После боев первой декады июля численность захваченных пленных превысила возможности переполненной китайцами хайларской тюрьмы и их начали перевозить в Харбин. Перевозка осуществлялась по железной дороге в общем вагоне регулярного пассажирского сообщения, однако на вокзал и с вокзала пленных привозили с завязанными глазами и в пути не разрешали им смотреть в окна. Путь занимал около суток, все это время пленных не кормили.
Переброска пленных в Харбин была быстро зафиксирована советской разведкой. Уже 13 июля харбинский резидент РУ РККА сообщил в Москву, что 11 июля в город было доставлено около 30 пленных красноармейцев.[55] Майор Нюмура Мацуити, токумхэй отвечавший за разведку на халхингольском фронте, вообще считал, что харбинской резидентуре РУ РККА в дальнейшем даже удалось внедрить агента непосредственно в лагерь военнопленных.[56] Теоретически такая возможность существовала, так как в охране «Хогоина» служили русские эмигранты,[57] однако в известных донесениях из Харбина по линии РУ РККА никаких сведений, поступивших из лагеря военнопленных, не содержится. Следует отметить, однако, что агент Разведывательного Управления РККА, хотя и не принадлежащий харбинской резидентуре, действительно побывал в лагере сразу после водворения туда халхингольских пленных, причем сам Нюмура лично разрешил ему посещение. Этим человеком был уже упоминавшийся выше «французский корреспондент Де Вукелич», посетивший лагерь в составе группы иностранных журналистов. Точная датя посещения неизвестна, вероятно, это произошло 14–17 июля. Опубликованное 20 июля японской прессой интервью с Бранко Вукеличем, «выдержанное в прояпонских тонах», вполне можно считать образцом попытки осторожного управления общественным мнением через враждебные средства массовой информации. Так, рассказывая о хорошем обращении с пленными в Харбине, «Вукелич заметил, что одежда и обувь пленных были в хорошем состоянии, но было очевидно, что они не получали достаточно пищи.
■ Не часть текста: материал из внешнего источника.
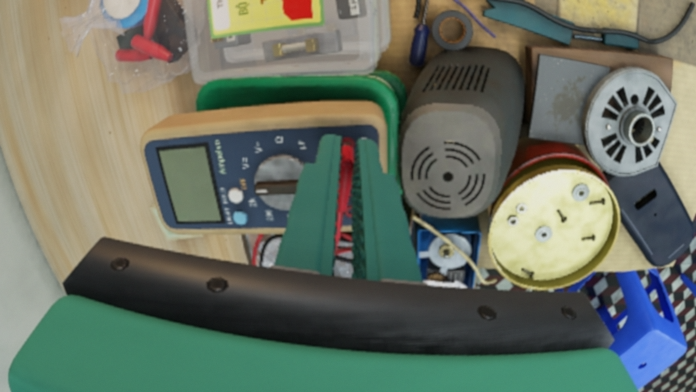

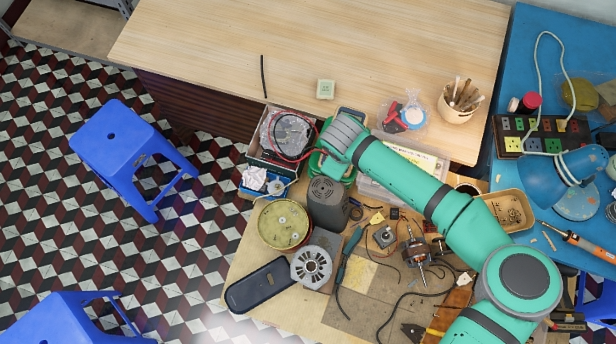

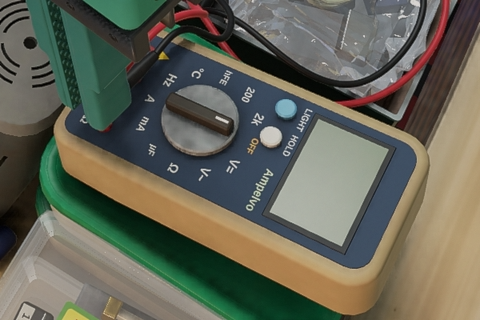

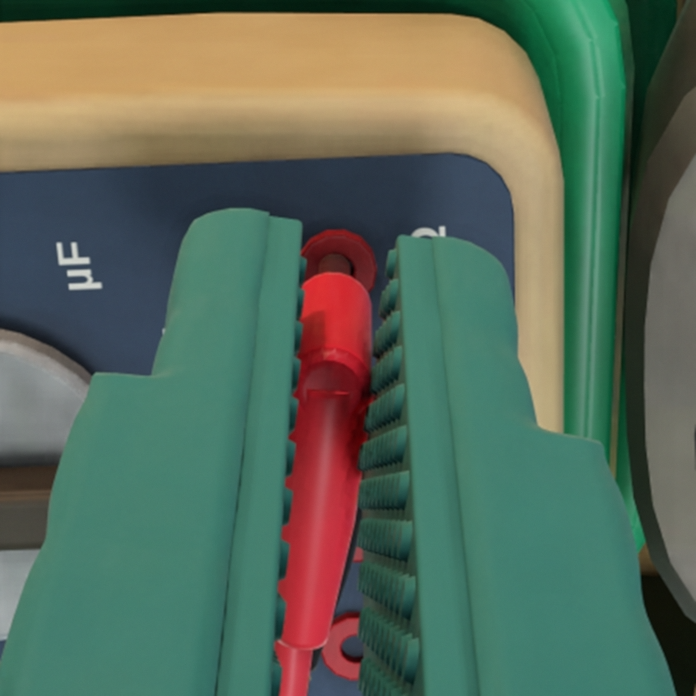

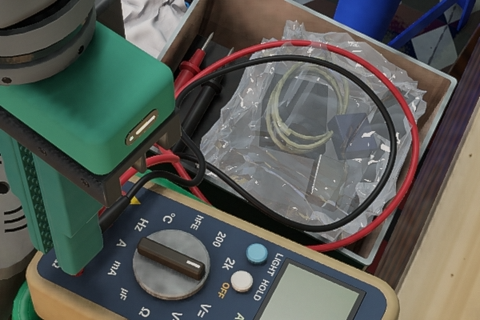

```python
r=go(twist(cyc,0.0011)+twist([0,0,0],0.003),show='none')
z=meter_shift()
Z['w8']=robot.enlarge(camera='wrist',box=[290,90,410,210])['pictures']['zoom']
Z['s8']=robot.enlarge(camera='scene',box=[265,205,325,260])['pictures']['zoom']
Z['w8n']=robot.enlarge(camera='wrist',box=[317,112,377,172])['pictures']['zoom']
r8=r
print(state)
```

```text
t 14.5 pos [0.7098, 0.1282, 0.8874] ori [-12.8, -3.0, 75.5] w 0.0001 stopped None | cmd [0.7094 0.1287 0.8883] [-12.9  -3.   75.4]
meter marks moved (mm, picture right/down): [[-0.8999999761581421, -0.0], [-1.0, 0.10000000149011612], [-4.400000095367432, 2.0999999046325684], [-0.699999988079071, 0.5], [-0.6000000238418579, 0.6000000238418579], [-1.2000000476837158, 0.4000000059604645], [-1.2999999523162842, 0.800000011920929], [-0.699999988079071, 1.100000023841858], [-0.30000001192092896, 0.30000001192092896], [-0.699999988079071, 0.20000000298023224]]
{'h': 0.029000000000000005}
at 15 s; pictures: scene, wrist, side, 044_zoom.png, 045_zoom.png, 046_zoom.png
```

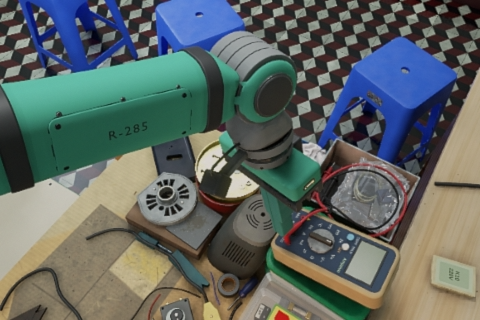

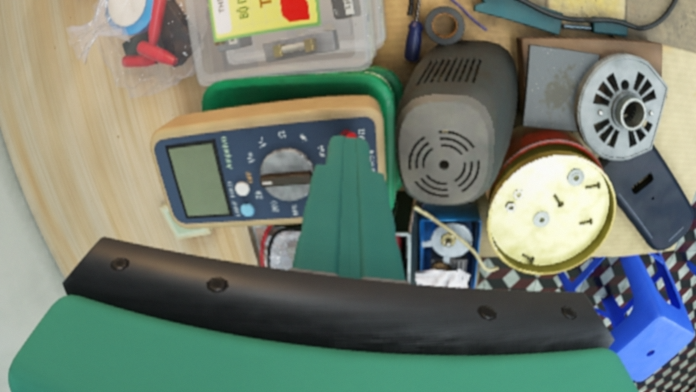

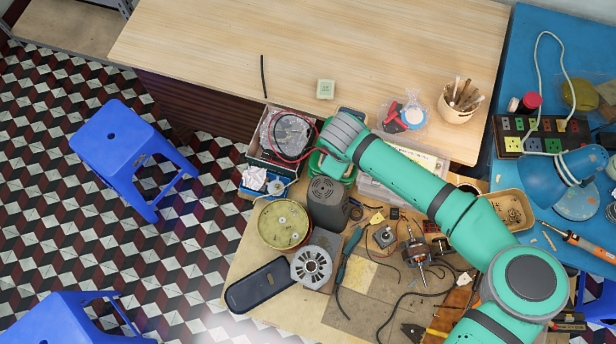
Когда японцы в первый раз стали давать им еду, то они жадно набрасывались на нее и глотали ее подобно голодным людям», и эта информация была распространена агентством «Домэй». Заявив, что пленные «были опечалены при мысли о разлуке со своими родными» и «были очень озлоблены на своих руководителей» он отметил, что «пленные единогласно заявили, что средние советские горожане, будь то военные или частные граждане, все против войны и не желают воевать», попытавшись донести до читателей идею о ложности концепции об агрессивности «русских вообще». Впрочем, редактором «Домэй» это было интерпретировано лишь как свидетельство плохого морального состояния и отсутствия боевого духа красноармейцев.[58]